GUNSHOT WOUNDS OF THE EXTREMITIES.
These injuries, always very numerous in warfare, offer many subjects of consideration for the military surgeon. No class of wounds includes so many cases that fall under his prolonged care as this. A large proportion of wounds of the head and trunk are immediately fatal, or from the commencement contain the elements of fatal results; while wounds of the extremities, if those of the thigh be excepted, are free from this extremely serious character. The treatment to be pursued, including questions of conservation, resection, amputation, and the proper time for the adoption of these latter if determined upon, often demands the closest attention of the surgeon. These subjects will be considered in their general bearing in other parts of this work, and only those points especially connected with the circumstances of warfare will be here referred to.
Gunshot wounds of the extremities divide themselves into flesh wounds and contusions, and those complicated with fracture of one or more bones.

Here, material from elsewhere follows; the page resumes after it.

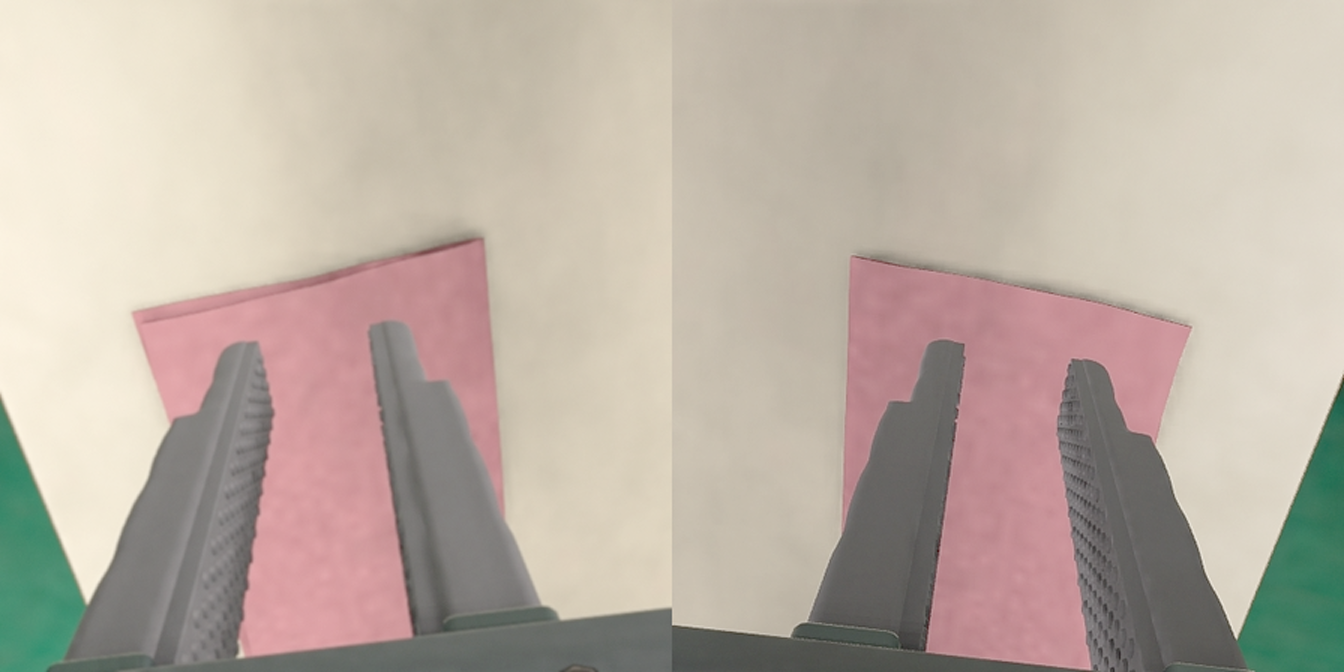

Flesh wounds may be simple, and these offer few peculiarities, whatever their site; or they may be accompanied with lesion to nerves, or blood-vessels, or both, and these usually increase in gravity in proportion as they approach the trunk.
When complicated with fracture, the lesion is usually rendered compound by the direct contact of the projectile with the bone injured; but the fracture is sometimes simple, when caused by indirect projectiles, such as stones or splinters, or by spent balls. These injuries are liable to become further aggravated by the fracture extending into or being complicated with an opening of one of the joints. Joints may be contused or opened by projectiles, without apparent lesion of any portion of the bones entering into their composition; but these are exceptions to the usual order of such cases from gunshot.